From an end user prospective jumping back and forth and constantly re-weighting features between core.async and manifold hasn't been quite fulfilling process so far. So I wonder, wouldn't it be actually beneficial in long run to make core.async first-class and the default citizen and thus reap all the associated benefits such as cljs?

ztellman commented 7 years ago

core.async is one solution to a problem, which makes a bunch of indelible choices w.r.t. the execution model that may be appropriate for a given application, but not for library or other higher-order pieces of code. I expand on this here: http://aleph.io/manifold/rationale.html.

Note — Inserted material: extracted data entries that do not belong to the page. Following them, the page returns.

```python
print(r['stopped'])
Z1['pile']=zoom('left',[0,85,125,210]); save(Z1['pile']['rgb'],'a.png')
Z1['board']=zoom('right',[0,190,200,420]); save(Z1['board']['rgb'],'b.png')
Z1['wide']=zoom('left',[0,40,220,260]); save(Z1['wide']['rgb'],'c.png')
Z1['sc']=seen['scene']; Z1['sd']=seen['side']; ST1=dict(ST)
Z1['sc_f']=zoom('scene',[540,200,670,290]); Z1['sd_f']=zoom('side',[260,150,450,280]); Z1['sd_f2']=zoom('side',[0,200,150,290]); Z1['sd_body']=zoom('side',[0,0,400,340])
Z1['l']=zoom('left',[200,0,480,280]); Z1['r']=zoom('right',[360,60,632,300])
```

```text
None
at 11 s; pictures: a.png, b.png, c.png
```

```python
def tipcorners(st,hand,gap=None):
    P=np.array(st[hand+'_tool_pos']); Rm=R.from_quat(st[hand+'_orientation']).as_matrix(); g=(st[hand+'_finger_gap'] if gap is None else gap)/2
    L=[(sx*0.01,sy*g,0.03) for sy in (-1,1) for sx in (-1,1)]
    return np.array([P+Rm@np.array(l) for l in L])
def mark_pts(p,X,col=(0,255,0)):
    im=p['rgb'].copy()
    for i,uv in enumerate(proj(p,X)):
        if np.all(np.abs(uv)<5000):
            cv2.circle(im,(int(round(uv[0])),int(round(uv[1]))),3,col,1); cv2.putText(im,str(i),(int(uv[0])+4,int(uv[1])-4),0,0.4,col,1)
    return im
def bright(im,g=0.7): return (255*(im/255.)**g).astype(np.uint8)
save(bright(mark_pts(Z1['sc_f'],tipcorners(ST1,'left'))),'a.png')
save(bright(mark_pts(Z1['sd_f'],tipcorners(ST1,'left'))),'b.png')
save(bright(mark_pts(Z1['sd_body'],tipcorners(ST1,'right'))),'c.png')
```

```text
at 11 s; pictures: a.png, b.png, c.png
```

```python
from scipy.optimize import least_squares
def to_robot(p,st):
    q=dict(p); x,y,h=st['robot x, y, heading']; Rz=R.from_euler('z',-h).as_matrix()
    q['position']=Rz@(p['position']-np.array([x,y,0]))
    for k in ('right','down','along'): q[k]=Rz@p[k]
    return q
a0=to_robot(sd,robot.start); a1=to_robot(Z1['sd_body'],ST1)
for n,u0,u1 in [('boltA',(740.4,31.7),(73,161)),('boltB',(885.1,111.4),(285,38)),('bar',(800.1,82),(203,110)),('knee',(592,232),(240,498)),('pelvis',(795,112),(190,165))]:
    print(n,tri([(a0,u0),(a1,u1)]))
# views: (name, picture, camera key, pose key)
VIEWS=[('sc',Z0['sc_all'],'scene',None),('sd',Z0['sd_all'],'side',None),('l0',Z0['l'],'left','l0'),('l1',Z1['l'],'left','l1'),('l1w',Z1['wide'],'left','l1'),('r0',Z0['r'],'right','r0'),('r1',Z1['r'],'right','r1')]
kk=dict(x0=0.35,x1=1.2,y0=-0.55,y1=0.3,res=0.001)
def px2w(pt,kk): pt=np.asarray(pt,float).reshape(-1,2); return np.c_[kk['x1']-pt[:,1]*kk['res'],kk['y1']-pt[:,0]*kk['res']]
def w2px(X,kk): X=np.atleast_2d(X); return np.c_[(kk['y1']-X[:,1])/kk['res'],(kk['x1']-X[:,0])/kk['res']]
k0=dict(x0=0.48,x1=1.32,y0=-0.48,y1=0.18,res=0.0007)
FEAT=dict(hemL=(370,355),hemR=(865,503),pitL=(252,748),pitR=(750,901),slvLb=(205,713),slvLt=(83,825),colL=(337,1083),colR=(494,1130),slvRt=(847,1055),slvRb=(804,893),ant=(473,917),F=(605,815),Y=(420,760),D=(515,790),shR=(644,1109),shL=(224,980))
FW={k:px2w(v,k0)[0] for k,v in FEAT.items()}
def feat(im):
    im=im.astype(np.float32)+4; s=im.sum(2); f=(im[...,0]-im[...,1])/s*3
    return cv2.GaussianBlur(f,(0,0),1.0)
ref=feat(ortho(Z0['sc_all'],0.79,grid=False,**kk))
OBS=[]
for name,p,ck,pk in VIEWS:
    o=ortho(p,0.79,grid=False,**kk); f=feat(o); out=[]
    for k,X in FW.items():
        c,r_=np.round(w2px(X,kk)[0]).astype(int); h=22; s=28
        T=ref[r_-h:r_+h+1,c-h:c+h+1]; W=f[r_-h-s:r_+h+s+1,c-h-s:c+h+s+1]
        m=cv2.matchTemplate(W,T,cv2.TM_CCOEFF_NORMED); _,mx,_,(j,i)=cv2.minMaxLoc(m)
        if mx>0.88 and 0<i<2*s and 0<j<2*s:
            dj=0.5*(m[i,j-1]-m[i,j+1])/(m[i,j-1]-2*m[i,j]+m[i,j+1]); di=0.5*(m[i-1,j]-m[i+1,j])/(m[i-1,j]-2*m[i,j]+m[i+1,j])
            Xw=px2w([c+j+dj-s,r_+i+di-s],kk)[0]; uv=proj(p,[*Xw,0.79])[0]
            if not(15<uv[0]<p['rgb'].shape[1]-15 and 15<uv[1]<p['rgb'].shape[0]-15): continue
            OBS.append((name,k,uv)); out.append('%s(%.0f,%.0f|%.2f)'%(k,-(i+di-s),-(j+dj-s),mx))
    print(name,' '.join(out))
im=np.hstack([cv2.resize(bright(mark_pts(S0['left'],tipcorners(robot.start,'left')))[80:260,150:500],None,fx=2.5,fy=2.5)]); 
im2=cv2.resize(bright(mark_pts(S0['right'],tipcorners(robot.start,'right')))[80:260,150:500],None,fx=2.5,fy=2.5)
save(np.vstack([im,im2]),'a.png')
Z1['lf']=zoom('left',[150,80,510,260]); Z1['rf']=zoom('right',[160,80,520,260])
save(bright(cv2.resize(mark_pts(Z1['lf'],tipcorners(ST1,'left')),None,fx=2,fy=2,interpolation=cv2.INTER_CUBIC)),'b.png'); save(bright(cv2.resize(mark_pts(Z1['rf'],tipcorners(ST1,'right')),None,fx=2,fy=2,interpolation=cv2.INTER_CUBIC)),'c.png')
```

As for the performance difference, what Manifold is doing in put! and take! is not equivalent to >!! and <!!, which are blocking operations. A better analogue would be:

 (time (doseq [i (range N)]
              (<!! (go (>! ch0 i)))
              (<!! (go (<! ch0)))))

This does an asynchronous operation on the channel, and then blocks on the result. This is, more or less, what Manifold is doing at the interop level when you call connect.

Since I wrote this integration, I see that core.async has added put! and take! methods of its own, which I could potentially use, and would likely improve the performance. If you'd like to open an issue describing the performance gap, I'll see what I can do.